Même avec un contexte des plus banales, K. Dick parvient à perdre son lecteur dans une histoire de plus en plus déroutante. Le speech de départ semblait pourtant clair : un type veut continuer à vivre, l’autre essaye de survivre. Du point de vue de Jim Fergusson, tout se passe bien. Sa retraite est assurée, et un riche producteur lui offre même l’opportunité de gérer le garage d’une zone commerciale en construction. Il hésite. Sa passion pour la mécanique le laisse très tenté malgré les mises en garde de son médecin. Après tout, il aura une équipe, ce ne sera plus à lui de mettre les mains dans le cambouis.
Pour Al Miller, les choses ne sont pas aussi simples. En fait, les choses ne sont jamais simples pour ce tout juste trentenaire qui vit avec sa femme « comme un noir », et même un moins que noir, puisque les propriétaires de son misérable appartement ne sont pas blancs. Dans une Amérique encore très marquée par la ségrégation raciale, Al ne vaut vraiment rien. En découvrant l’existence du riche producteur et en entendant quelques rumeurs à son sujet, le jeune homme est convaincu d’être en présence d’un grand manipulateur. Il se met en tête de déjouer ses plans et prouver ses mauvaises intentions même si, dans le fond, il n’a aucune idée de leur nature. Pourtant, le commercial semble des plus accorts. Serait-ce un piège ?
Humpty Dumpty à Oakland rendrait n’importe qui paranoïaque. L’auteur nous perd, nous ne savons plus très bien qui croire. Faut-il faire confiance à Jim que la maladie rend peut-être un peu sénile, ou à Al, qui a tout du parfait looser ? Comme lui, nous nous surprenons à nous méfier de tout, à entrer dans les calculs très méfiants d’un petit prolétaire qui se sent pris au piège d’une logique capitaliste et cherche désespérément à sauver son libre arbitre. Derrière tout cela, une machinerie infernale le dépasse. N’est-il pas suspect de voir le riche, le puissant, essayer d’aider un pauvre type comme lui ? Les questions tournent sans cesse, les thèses se confirment à un chapitre, sont écartées au suivant. Une seule chose est certaine, cette histoire tournera mal.
Il serait difficile d’en dire plus sans spoiler. Al est un cas désespéré à la logique défaillante mais parfois surprenante de lucidité. Son combat, qu’il soit fondé ou non, semble perdu d’avance. On ne lutte pas contre sa propre société quand on n’a aucun moyen d’exister. Quant aux conclusions à tirer de ce roman, je ne saurais me prononcer. Je ne suis pas certaine que l’auteur ait cherché à faire passer un message concret tant Al inspire peu d’empathie. Ce serait plutôt une expérience de lecture, l’histoire hallucinée d’un pauvre type qui ne fait que se couler, en détruisant des choses au passage. Un Humpty Dumpty à Oakland, tout simplement…

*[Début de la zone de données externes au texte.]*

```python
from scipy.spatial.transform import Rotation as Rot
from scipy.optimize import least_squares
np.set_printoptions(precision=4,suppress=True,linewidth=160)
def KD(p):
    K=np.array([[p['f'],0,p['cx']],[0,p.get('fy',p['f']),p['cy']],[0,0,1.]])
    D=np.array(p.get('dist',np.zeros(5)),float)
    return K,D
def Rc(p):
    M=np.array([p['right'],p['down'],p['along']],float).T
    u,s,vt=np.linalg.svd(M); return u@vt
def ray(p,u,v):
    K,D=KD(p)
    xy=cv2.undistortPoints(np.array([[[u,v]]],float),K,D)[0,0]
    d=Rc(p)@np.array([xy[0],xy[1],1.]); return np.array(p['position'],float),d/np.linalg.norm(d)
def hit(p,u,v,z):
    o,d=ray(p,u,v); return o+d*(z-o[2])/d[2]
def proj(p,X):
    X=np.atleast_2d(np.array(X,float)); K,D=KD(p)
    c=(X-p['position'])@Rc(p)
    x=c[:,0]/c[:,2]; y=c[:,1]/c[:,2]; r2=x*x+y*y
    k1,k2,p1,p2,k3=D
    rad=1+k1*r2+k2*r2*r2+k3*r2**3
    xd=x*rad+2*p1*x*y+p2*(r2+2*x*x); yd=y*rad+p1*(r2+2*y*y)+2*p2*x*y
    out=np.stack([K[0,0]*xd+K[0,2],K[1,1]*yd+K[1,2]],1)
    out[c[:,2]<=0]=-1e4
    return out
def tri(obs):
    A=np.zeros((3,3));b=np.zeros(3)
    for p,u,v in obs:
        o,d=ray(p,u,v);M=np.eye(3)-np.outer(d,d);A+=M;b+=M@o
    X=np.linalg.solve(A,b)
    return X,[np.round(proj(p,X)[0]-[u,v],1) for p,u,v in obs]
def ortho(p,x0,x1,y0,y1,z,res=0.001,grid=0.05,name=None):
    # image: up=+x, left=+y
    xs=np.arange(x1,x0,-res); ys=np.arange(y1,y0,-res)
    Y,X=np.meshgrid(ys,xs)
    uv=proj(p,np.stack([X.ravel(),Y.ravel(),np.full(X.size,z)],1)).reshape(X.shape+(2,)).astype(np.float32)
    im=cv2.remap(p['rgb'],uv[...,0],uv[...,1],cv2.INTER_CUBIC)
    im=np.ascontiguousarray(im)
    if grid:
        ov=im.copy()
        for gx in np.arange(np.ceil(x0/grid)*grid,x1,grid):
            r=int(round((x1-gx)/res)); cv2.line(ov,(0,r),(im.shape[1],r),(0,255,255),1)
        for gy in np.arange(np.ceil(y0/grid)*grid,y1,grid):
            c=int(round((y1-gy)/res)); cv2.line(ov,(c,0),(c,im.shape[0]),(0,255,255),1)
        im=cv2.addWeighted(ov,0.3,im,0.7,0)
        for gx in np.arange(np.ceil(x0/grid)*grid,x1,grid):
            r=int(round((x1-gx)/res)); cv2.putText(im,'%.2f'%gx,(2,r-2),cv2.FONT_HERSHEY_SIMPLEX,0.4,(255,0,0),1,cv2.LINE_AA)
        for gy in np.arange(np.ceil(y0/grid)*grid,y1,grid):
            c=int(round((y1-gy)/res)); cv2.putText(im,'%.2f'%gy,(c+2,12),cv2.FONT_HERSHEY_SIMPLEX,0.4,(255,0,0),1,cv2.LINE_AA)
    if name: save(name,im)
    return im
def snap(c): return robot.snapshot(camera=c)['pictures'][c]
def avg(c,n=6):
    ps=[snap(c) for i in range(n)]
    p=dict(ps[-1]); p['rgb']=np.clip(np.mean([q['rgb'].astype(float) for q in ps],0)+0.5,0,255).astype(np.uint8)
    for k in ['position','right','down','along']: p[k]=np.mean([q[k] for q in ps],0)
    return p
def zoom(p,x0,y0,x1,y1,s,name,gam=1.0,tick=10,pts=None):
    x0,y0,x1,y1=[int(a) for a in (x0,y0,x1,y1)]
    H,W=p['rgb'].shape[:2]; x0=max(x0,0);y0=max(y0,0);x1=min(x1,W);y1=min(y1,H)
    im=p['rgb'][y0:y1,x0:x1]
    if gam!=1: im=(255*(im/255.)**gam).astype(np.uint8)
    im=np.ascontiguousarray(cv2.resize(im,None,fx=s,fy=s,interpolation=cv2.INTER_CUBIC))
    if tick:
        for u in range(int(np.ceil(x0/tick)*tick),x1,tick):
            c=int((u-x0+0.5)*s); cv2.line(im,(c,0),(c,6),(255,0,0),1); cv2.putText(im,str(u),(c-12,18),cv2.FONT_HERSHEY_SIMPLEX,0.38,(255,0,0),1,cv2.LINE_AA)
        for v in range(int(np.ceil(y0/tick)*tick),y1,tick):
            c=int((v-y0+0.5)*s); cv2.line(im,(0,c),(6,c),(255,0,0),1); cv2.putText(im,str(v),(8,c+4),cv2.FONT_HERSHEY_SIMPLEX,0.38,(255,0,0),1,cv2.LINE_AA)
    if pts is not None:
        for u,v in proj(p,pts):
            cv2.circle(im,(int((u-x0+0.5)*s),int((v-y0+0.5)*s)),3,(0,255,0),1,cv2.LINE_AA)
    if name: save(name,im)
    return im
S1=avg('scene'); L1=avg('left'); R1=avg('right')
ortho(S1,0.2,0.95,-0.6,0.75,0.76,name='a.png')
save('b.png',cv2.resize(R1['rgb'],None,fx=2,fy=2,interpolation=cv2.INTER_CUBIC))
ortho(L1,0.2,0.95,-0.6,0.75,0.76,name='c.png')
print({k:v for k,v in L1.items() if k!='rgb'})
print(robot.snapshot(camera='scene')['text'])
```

Hors des sentiers de la science-fiction, Philippe K. Dick est un excellent auteur, maître de l’absurde et de l’humour grinçant. Ce n’est ni drôle ni tragique, c’est quelque chose entre les deux, si cela peut exister. Tout ça pour une histoire de garage à vendre ! On referme le livre avec la sensation d’avoir fait un voyage des plus curieux, même si la fin est peut-être un peu en-dessous de ce qui pouvait être espéré. Si vous voulez découvrir l’auteur dans un autre registre, ou même le découvrir tout court pour les frileux de SF, n’hésitez pas sur ce titre. A défaut d’en tirer une leçon de philosophie, vous aurez le cerveau retourné bien comme il faut.